On the Suboptimality of Rate--Distortion-Optimal Compression: Fundamental Accuracy Limits for Distributed Localization

TL;DR

This paper establishes fundamental limits on distributed localization accuracy when sensors use rate-distortion optimal compression, revealing that such compression can significantly impair localization performance.

Contribution

It introduces a spectral Fisher-information-based analysis and demonstrates that localization-aware compression schemes can outperform rate-distortion optimal methods.

Findings

RD-optimal compression can eliminate localization-informative spectral content.

A simple band-selective scheme can outperform RD compression at the same rate.
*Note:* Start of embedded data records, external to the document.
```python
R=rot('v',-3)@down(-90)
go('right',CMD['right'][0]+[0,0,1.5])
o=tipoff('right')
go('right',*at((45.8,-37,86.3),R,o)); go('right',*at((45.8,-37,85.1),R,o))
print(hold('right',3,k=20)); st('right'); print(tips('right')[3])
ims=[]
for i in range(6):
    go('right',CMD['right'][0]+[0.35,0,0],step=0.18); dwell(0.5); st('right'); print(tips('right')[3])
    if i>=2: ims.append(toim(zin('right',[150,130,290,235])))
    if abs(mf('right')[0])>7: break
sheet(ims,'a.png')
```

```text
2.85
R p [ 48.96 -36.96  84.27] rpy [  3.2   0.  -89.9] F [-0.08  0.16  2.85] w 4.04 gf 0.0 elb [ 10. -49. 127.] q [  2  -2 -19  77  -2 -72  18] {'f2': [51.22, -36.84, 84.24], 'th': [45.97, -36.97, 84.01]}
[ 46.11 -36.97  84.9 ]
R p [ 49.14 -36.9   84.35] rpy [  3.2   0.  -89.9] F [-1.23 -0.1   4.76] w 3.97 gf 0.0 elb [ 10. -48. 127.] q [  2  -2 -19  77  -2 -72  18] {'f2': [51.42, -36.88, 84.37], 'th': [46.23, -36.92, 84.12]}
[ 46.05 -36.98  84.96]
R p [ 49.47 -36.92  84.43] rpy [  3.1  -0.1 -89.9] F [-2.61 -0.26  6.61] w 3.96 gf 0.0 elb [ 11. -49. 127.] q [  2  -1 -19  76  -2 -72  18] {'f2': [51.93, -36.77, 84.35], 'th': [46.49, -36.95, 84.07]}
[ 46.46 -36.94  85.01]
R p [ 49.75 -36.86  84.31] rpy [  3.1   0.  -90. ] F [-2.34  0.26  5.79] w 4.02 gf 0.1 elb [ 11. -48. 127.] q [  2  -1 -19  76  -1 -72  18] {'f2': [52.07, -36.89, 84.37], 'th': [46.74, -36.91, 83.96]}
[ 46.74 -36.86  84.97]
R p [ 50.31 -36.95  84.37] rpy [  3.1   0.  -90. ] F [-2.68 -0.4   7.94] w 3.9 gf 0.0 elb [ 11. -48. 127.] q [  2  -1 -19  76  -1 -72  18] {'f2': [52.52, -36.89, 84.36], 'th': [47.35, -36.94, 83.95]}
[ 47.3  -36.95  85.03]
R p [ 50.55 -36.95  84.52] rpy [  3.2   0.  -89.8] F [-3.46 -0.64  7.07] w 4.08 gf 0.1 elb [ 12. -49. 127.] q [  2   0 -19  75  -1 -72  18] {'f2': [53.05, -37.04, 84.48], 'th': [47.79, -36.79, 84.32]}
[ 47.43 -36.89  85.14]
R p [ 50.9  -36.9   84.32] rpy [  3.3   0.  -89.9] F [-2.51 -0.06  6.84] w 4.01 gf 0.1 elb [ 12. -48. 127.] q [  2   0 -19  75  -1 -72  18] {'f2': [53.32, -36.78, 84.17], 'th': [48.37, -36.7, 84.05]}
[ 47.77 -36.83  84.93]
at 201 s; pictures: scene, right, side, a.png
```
Fundamental accuracy limits are derived for distributed localization under compression.

Abstract

We derive fundamental accuracy limits for distributed localization when a fusion center has access only to independently rate-distortion (RD)-optimally compressed versions of multi-sensor observations, under a line-of-sight propagation model with a Gaussian wideband waveform. Using the Gaussian RD test-channel model together with a Whittle spectral Fisher-information characterization, we obtain an explicit frequency-domain Cram\'er-Rao lower bound. A two-band, two-level specialization yields closed-form expressions and reveals a rate-induced regime change: RD-optimal compression under a squared-error distortion measure can eliminate localization-informative spectral content. A simple band-selective scheme can outperform RD compression by orders of magnitude at the same rate, motivating localization-aware compression for networked sensing and integrated sensing and communication systems.